Sasha_Lauren20 August 2023
"Try to make Monsieur Pissarro understand that trees are not violet; that the sky is not the color of fresh butter, that in no country do we see the things he paints, and that no mind can accept such aberrations!"- Albert Wolff, art critic, after the second Impressionist exhibition in 1876.

"Blessed are they who see beautiful things in humble places where other people see nothing." - Camille Pissarro

"We learned everything we do from Pissarro. It's he who was the first impressionist." and "He was a father for me. A man to consult and a little like the good Lord."- Paul Cézanne.

"He was such a teacher that he could have taught the stones to draw correctly." - Mary Cassatt

"I'm so sorry I missed you. I'm delighted with the paintings you left. Could you name a price and bring me others?'" - Paul Durand-Ruel

Not all of these quotes are from the film, which well utilities art historians and a stunning voice actor who reads portions from a vast collection of Pissarro's archived letters. The voiceover actor has a wonderful weathered tone; the inflection he uses to speak weary and wise words brought to my mind Tevya, the father in Fiddler on the Roof.

Sometimes I find art documentaries boring, but not this one. Impressionism is my favorite style of painting. This film got me to consider how strange it was for the public to get used to the new innovative style of painting by the group in Paris, led by Pissarro. It got me to think about how the French Academy's annual Salon, run by the government, dictated what the public would be exposed to. The Salon refused to show the new style of artwork, so The Society of Independent Artists pluckily exhibited their own work. Luckily, Monet and Pissarro eventually met openminded art collector Paul Durand-Ruel in London. He loved their innovations and funded many of the Impressionistic artists. The power of the art investor has never been more clear. Where would we be without Durand-Ruel? Where would we be without these genuine, profound artists that risked expressing themselves in a fresh way?
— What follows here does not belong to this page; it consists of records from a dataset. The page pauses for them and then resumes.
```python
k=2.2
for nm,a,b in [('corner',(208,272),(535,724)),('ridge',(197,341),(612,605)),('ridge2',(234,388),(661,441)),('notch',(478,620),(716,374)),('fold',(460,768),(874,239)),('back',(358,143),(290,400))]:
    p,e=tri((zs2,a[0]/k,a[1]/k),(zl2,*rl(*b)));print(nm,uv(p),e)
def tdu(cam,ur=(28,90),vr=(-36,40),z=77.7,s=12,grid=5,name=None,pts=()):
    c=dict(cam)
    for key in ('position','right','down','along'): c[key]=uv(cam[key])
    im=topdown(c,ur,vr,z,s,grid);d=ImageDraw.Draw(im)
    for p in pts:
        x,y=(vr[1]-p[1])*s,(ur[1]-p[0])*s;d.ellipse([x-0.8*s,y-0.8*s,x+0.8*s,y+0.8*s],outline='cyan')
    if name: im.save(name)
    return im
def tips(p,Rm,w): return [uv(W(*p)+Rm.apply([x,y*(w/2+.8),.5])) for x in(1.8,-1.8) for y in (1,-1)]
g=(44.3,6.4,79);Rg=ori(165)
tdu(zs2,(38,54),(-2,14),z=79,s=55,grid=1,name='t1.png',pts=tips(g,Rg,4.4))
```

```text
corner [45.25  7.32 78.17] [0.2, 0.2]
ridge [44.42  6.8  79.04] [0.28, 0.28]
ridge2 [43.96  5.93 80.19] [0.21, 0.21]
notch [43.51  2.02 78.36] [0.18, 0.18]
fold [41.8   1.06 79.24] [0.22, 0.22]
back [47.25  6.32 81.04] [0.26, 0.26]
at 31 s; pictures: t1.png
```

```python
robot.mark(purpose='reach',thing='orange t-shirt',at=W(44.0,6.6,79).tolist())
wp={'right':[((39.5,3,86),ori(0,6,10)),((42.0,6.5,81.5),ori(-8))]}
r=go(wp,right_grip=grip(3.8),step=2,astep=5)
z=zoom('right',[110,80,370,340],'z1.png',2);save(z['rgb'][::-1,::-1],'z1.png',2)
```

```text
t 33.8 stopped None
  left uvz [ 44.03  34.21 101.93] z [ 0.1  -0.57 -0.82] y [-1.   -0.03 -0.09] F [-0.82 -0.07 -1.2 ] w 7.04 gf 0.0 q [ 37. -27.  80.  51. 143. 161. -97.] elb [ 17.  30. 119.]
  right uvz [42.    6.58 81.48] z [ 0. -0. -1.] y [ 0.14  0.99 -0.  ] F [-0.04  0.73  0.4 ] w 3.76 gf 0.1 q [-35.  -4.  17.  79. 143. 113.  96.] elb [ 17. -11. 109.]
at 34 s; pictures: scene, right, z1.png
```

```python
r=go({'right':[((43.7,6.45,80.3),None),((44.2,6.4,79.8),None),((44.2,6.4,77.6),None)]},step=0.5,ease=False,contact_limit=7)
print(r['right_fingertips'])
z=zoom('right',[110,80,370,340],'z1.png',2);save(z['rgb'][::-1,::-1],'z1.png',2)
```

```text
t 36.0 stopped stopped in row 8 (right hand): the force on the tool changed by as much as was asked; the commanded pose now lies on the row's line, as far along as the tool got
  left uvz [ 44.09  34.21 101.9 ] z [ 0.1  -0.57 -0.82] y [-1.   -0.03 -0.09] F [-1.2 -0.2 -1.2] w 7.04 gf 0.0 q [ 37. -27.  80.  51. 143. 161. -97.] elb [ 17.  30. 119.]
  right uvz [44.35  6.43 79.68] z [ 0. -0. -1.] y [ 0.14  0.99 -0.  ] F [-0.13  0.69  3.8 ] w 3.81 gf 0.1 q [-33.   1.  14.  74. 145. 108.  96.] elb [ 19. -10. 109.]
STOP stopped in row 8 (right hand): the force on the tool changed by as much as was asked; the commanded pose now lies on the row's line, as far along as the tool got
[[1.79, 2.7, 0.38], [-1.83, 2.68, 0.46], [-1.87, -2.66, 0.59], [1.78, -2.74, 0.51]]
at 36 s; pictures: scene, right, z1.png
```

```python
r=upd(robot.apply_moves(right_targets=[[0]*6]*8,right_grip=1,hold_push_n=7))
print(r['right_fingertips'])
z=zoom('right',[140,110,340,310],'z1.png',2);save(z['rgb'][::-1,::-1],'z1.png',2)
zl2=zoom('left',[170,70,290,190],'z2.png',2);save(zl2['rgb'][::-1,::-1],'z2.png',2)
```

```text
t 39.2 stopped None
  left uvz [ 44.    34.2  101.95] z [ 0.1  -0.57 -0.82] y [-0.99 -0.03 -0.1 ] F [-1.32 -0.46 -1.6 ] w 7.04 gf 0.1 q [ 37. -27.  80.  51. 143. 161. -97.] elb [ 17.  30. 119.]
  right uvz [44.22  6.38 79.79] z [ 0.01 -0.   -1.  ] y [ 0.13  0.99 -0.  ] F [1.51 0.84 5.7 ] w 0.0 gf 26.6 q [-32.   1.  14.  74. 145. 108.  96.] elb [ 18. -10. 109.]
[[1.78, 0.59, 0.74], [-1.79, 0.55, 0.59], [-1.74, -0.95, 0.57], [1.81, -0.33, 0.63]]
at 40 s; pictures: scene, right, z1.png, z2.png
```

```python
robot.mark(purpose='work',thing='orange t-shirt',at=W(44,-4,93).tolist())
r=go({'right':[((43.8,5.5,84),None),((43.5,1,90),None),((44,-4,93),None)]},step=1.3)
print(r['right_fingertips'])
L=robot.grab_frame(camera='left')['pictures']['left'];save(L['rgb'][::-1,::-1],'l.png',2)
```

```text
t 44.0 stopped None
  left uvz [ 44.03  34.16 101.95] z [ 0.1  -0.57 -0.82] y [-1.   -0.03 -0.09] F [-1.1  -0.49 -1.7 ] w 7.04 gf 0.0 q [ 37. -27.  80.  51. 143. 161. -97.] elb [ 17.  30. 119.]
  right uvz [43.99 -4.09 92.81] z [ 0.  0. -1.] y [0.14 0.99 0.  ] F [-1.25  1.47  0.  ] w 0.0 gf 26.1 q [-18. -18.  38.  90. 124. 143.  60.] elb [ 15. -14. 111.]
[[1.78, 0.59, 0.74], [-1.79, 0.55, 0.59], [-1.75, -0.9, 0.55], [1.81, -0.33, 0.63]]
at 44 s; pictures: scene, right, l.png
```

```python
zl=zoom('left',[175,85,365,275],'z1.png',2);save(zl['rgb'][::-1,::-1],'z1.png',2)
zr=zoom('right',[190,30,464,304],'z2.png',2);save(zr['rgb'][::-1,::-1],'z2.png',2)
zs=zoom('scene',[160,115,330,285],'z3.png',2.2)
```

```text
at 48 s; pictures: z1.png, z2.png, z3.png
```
The son of Jewish merchants, Camille was born in the Danish West Indies. The narrative follows him through his life as he travels and lives in Paris, Venezuela, Norwood in London, and rural France. We learn how he became a radical atheist anarchist who supported worker's rights and married his father's servant, Julie Velley. Julie remained steadfast through a long life with Camille, who struggled financially until his later years because he stayed true to himself and his artistic integrity of painting laborers, peasants, and domestic workers in his landscapes even though it cost him income. The collectors favored the ballet dancers and fancy people on boating expeditions, and so on, but Pissarro preferred to paint nature in its imperfect modesty, and the beauty of working people.

I fell in love with everything about who he was: a restlessly experimenting artisan, anarchistist and uptopianistic. Driven, accommodating, honest, warm, a mentor, intellectually curious, and altruistic. He did not like social or political hierarchy. He was an anti-capatalist and devoted family man, proud of his Jewish heritage, but never practiced religion, and he put art before everything else.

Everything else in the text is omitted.